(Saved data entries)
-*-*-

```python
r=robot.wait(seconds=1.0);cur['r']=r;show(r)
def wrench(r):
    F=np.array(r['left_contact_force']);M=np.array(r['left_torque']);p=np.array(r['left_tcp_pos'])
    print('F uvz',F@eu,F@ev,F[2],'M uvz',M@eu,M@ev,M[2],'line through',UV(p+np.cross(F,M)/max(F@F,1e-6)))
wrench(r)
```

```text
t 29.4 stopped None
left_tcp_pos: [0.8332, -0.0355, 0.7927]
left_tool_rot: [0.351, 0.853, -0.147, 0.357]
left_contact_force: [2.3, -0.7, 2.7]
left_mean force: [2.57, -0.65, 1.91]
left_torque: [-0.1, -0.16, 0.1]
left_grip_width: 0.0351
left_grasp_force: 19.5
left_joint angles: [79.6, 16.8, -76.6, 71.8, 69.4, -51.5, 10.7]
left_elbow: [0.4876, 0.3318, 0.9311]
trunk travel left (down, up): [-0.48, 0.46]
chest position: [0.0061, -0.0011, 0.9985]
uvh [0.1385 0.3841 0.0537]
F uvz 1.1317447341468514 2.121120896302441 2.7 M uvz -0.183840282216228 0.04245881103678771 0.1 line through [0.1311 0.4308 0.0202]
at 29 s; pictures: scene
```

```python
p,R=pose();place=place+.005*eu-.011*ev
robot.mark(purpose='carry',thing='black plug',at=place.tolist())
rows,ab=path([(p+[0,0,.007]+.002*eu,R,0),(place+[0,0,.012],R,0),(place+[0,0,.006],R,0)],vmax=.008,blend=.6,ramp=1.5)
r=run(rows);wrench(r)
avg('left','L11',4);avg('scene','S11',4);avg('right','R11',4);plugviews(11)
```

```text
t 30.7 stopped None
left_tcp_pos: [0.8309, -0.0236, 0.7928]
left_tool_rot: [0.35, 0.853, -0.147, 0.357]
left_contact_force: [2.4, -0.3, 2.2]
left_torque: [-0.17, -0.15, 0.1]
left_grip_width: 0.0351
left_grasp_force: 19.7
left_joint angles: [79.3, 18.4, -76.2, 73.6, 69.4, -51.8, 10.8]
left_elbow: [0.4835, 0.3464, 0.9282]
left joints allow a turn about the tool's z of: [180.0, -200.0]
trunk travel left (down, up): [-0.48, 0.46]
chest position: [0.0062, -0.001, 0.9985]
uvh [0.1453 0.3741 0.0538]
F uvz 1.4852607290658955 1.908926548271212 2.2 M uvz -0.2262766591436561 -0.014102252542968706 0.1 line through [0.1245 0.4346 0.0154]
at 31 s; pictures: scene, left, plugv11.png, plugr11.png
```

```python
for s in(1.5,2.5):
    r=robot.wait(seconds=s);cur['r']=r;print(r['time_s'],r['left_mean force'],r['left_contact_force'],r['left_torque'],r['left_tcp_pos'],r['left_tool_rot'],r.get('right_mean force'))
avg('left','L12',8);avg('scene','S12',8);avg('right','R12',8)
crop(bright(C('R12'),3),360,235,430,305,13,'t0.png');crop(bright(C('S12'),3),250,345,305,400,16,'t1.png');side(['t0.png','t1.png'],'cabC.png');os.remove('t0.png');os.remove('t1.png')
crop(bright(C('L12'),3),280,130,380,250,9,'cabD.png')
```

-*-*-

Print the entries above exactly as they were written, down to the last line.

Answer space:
```python
r=robot.wait(seconds=1.0);cur['r']=r;show(r)
def wrench(r):
    F=np.array(r['left_contact_force']);M=np.array(r['left_torque']);p=np.array(r['left_tcp_pos'])
    print('F uvz',F@eu,F@ev,F[2],'M uvz',M@eu,M@ev,M[2],'line through',UV(p+np.cross(F,M)/max(F@F,1e-6)))
wrench(r)
```

```text
t 29.4 stopped None
left_tcp_pos: [0.8332, -0.0355, 0.7927]
left_tool_rot: [0.351, 0.853, -0.147, 0.357]
left_contact_force: [2.3, -0.7, 2.7]
left_mean force: [2.57, -0.65, 1.91]
left_torque: [-0.1, -0.16, 0.1]
left_grip_width: 0.0351
left_grasp_force: 19.5
left_joint angles: [79.6, 16.8, -76.6, 71.8, 69.4, -51.5, 10.7]
left_elbow: [0.4876, 0.3318, 0.9311]
trunk travel left (down, up): [-0.48, 0.46]
chest position: [0.0061, -0.0011, 0.9985]
uvh [0.1385 0.3841 0.0537]
F uvz 1.1317447341468514 2.121120896302441 2.7 M uvz -0.183840282216228 0.04245881103678771 0.1 line through [0.1311 0.4308 0.0202]
at 29 s; pictures: scene
```

```python
p,R=pose();place=place+.005*eu-.011*ev
robot.mark(purpose='carry',thing='black plug',at=place.tolist())
rows,ab=path([(p+[0,0,.007]+.002*eu,R,0),(place+[0,0,.012],R,0),(place+[0,0,.006],R,0)],vmax=.008,blend=.6,ramp=1.5)
r=run(rows);wrench(r)
avg('left','L11',4);avg('scene','S11',4);avg('right','R11',4);plugviews(11)
```

```text
t 30.7 stopped None
left_tcp_pos: [0.8309, -0.0236, 0.7928]
left_tool_rot: [0.35, 0.853, -0.147, 0.357]
left_contact_force: [2.4, -0.3, 2.2]
left_torque: [-0.17, -0.15, 0.1]
left_grip_width: 0.0351
left_grasp_force: 19.7
left_joint angles: [79.3, 18.4, -76.2, 73.6, 69.4, -51.8, 10.8]
left_elbow: [0.4835, 0.3464, 0.9282]
left joints allow a turn about the tool's z of: [180.0, -200.0]
trunk travel left (down, up): [-0.48, 0.46]
chest position: [0.0062, -0.001, 0.9985]
uvh [0.1453 0.3741 0.0538]
F uvz 1.4852607290658955 1.908926548271212 2.2 M uvz -0.2262766591436561 -0.014102252542968706 0.1 line through [0.1245 0.4346 0.0154]
at 31 s; pictures: scene, left, plugv11.png, plugr11.png
```

```python
for s in(1.5,2.5):
    r=robot.wait(seconds=s);cur['r']=r;print(r['time_s'],r['left_mean force'],r['left_contact_force'],r['left_torque'],r['left_tcp_pos'],r['left_tool_rot'],r.get('right_mean force'))
avg('left','L12',8);avg('scene','S12',8);avg('right','R12',8)
crop(bright(C('R12'),3),360,235,430,305,13,'t0.png');crop(bright(C('S12'),3),250,345,305,400,16,'t1.png');side(['t0.png','t1.png'],'cabC.png');os.remove('t0.png');os.remove('t1.png')
crop(bright(C('L12'),3),280,130,380,250,9,'cabD.png')
```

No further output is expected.